In the interest of maintaining some sort of Lenten discipline, I took a break at around 2pm to find ten minutes of "quiet time." Having found it in bed, under the duvet, it was almost inevitable that I should fall asleep. But before the nap set in, I thought a little about church this morning -- about the quiet time we had after the sermon, during which all 80 or so people sat in near silence and I suppose relaxed into the space of the moment:
the sound of a newly-baptized infant burbling to itself, and kids playing upstairs in the nursery. Traffic occasionally rumbling past the front doors, and something else -- breath, I suppose. The silence of 80 people listening to silence is different in character from the sound of that same crowd listening to a sermon. We hear each other. And listening was the theme of the sermon (one that I had a tough time following today, and might try to catch again online, here. Apparently I wasn't listening very well.) At that time, during worship, I found myself thinking of the silence of Quakers -- the listening that is only broken when someone is genuinely moved by the Spirit, to speak or sing, or declaim. It's a reminder of collectivity, and I was really moved by it this morning -- church is my job, and I often forget how to relax into worship, on account of that. So the silence really was golden this morning.
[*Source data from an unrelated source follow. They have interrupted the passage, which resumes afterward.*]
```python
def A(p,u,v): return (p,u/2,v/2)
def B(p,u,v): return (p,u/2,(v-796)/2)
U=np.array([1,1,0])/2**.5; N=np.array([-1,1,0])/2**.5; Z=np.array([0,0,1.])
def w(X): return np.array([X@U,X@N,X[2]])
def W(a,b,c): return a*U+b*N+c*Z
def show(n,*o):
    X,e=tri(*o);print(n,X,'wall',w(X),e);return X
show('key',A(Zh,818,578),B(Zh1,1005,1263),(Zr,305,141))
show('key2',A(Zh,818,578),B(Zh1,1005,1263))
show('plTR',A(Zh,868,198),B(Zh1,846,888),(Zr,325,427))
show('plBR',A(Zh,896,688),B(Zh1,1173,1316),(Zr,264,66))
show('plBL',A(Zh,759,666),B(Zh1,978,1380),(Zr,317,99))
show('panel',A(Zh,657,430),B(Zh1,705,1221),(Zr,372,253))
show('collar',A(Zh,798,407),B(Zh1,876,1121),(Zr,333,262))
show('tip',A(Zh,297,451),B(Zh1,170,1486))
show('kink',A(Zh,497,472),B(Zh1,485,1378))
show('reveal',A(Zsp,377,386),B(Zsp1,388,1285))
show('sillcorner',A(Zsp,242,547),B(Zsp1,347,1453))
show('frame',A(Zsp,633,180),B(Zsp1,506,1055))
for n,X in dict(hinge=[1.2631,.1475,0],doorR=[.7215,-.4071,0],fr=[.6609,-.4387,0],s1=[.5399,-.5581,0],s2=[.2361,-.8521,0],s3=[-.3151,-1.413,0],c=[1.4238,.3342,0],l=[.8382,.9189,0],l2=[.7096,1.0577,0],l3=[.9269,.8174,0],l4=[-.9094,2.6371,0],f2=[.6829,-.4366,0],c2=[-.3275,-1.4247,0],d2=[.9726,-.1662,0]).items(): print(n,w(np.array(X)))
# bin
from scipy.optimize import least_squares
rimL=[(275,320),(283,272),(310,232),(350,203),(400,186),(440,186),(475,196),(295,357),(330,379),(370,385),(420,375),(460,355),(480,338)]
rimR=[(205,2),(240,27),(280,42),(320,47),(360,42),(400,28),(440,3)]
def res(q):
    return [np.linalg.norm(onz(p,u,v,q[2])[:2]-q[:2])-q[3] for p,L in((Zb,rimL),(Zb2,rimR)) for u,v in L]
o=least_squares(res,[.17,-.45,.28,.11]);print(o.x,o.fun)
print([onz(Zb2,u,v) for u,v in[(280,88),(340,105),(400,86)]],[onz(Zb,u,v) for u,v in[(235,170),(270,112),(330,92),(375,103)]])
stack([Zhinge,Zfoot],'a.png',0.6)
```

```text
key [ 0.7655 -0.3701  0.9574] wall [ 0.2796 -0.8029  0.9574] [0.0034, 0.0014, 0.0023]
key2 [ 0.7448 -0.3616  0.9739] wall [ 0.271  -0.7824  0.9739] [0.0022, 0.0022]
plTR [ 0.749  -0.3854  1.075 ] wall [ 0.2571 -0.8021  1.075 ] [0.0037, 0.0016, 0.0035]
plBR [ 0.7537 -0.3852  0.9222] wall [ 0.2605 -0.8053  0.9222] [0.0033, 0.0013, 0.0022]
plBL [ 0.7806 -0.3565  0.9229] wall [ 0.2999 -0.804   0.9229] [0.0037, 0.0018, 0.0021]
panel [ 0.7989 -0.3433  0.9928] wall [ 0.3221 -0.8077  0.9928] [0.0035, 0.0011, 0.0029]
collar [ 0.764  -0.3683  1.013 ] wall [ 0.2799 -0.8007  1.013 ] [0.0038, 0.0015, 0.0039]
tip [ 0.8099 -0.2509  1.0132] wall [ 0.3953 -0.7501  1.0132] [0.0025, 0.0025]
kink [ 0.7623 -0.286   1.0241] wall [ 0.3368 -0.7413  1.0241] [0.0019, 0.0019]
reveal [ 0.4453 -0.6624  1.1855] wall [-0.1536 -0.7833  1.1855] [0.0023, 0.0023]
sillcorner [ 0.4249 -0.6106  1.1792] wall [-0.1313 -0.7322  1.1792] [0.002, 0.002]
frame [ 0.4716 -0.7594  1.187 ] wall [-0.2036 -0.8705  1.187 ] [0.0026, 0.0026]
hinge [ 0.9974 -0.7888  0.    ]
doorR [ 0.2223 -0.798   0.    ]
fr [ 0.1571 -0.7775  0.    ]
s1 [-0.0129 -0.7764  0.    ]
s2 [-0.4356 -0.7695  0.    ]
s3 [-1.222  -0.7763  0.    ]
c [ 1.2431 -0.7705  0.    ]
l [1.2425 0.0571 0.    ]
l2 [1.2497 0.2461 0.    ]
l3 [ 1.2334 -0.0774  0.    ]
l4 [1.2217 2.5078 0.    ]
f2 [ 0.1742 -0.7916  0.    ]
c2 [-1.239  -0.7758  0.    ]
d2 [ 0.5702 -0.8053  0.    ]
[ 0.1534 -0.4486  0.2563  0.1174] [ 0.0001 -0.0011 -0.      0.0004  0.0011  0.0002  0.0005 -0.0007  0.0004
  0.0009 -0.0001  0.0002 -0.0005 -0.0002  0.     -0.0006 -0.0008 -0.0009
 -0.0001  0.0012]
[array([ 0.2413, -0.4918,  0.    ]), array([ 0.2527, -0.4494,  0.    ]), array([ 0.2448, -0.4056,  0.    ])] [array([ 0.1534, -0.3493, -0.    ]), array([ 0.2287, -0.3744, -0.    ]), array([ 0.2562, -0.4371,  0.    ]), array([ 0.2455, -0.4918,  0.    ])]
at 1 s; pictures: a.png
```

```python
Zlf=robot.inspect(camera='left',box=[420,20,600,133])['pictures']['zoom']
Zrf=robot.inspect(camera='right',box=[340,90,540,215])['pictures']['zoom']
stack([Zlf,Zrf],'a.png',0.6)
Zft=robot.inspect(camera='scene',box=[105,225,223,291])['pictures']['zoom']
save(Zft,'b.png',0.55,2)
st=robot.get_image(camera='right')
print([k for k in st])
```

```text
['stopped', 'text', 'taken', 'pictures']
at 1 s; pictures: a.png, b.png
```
80 people breathing together really is something. It's intimate, and I hunger for intimacy. Though perhaps not more than the next person. Are we aware of it? The effect of all our hurrying and freneticism is isolation. As someone said to me recently, just having time to do nothing if one chooses can result in a thawing -- of those layers of isolation, perhaps. 80 people breathing quietly together, and doing nothing else, free to think what they choose -- perhaps we thaw a little there too. Like when one holds hands with strangers for a few moments, to pray -- for just a few seconds, we're aware of each other in a new way. Maybe that's how we touched God today.

Day 17.

Friday, February 26, 2010


Going on day two of having my son in the office with me, which isn't nearly as difficult as it might seem -- when we aren't busy running the food shelf, he entertains himself pretty well. He's giggling over "Calvin and Hobbes" just now. But it's dull as ditchwater compared to any number of other things he could be doing, I suspect, and his dad will come for him pretty soon. I hope. Mid-afternoon, still time to catch some shows, maybe convince his dad to take him sledding. School holidays... I'm shaking off the last vestiges of a migraine as well, one that settled in the day before yesterday, and while the last of the pain seems resolved my eyes are still a little light-sensitive. Not surprisingly, I'm in a mood of low ebb. It's been a good week, but very busy -- three nights at meetings. I skipped my son's school conference this morning, I suspect (never did get confirmation of the appointment from his teacher.) Unless something magical happens this afternoon, I'll most likely work tomorrow as well, a thought that really doesn't appeal to me. And if the old man doesn't show up soon, I'll have to leave the office and find some food for my kid. He's late... BLAH. Sorry, that's all I got at the moment. Wow - "Lightning Crashes" by LIVE on Pandora. Haven't heard that in a while.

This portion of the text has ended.